Ellah Wakatama, OBE, Hon. FRSL, is the Editor-at-Large at Canongate Books, a senior Research Fellow at Manchester University, and Chair of the AKO Caine Prize for African Writing. She was the founding Publishing Director of the Indigo Press. A London-based editor and critic, she was on the judging panel of the 2017 International Dublin Literary Award and the 2015 Man Booker Prize. In 2016, she was a Visiting Professor & Global Intercultural Scholar at Goshen College, Indiana, and was the Guest Master for the 2016 Gabriel Garcia Marquez Foundation international journalism fellowship in Cartagena, Colombia. The former deputy editor of Granta magazine, she was the senior editor at Jonathan Cape, Random House and an assistant editor at Penguin. She is the series editor of the Kwani? Manuscript Project and the editor of the anthologies Africa39 and Safe House: Explorations in Creative Nonfiction.
Michael Salu, British-born of Nigerian heritage, is a creative director, art and photography editor, designer, brand strategist, writer and illustrator.
Chinelo Okparanta is a Nigerian-American novelist and short-story writer. She was born in Port Harcourt, Nigeria, where she was raised until the age of 10, when she emigrated to the United States with her family.
Alex Clark is a British literary journalist and editor who has written for The Guardian, The Observer and The Times Literary Supplement. She also presents the programme Front Row on BBC Radio 4 and hosts the Vintage Podcast about books.
Gaby Wood, Hon. FRSL, is an English journalist, author and literary critic who has written for publications including The Observer, The Daily Telegraph, London Review of Books, Granta, and Vogue.

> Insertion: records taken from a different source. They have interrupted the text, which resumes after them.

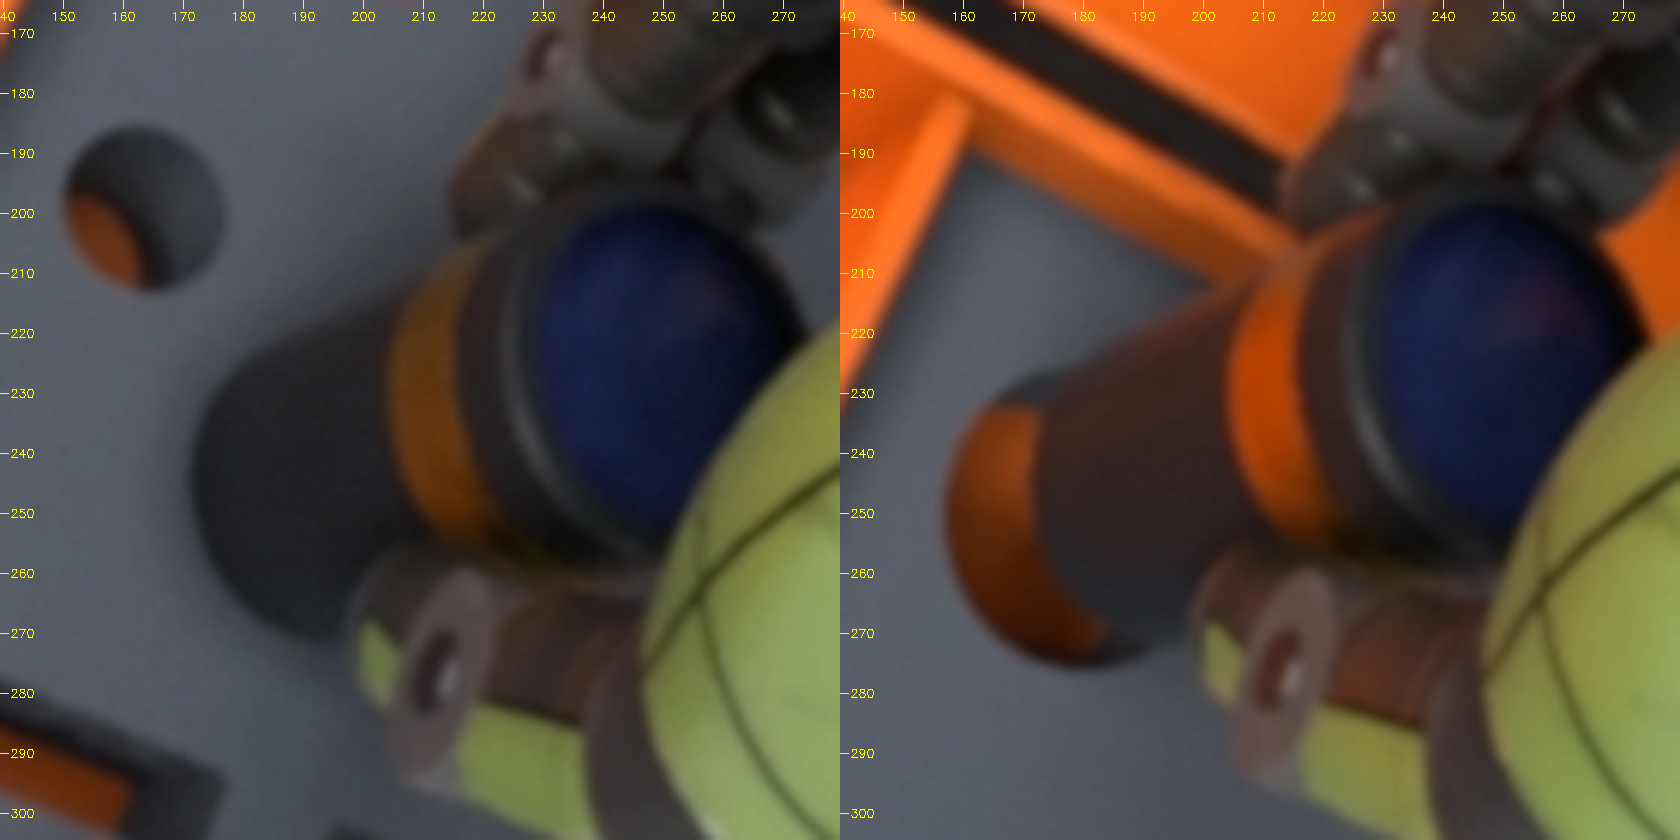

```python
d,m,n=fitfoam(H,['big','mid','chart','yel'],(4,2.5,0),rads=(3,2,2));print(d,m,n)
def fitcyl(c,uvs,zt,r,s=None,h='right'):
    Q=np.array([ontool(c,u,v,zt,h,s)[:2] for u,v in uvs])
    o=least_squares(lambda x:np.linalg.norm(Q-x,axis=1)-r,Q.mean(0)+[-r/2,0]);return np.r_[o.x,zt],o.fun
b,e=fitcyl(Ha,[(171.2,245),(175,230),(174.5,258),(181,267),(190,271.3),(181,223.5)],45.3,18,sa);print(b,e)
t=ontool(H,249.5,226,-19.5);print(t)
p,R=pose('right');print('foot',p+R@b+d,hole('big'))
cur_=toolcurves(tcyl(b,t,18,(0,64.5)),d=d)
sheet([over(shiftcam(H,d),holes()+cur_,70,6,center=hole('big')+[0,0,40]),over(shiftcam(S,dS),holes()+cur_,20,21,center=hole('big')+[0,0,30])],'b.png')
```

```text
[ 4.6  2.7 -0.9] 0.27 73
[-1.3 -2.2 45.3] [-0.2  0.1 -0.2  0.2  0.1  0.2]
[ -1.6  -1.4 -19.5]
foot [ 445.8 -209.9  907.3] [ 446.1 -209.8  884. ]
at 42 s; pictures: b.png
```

She is the literary director of the Booker Prize Foundation, appointed in succession to Ion Trewin and having taken over the post at the conclusion of the prize for 2015.
Tom Crewe is an English novelist, best known for his 2023 debut novel, The New Life. In April 2023, Granta included Crewe on their "Best of Young British Novelists" list, an honour presented every ten years "to the twenty most significant British novelists under forty." The Observer included Crewe in their list of the ten best new novelists of 2023.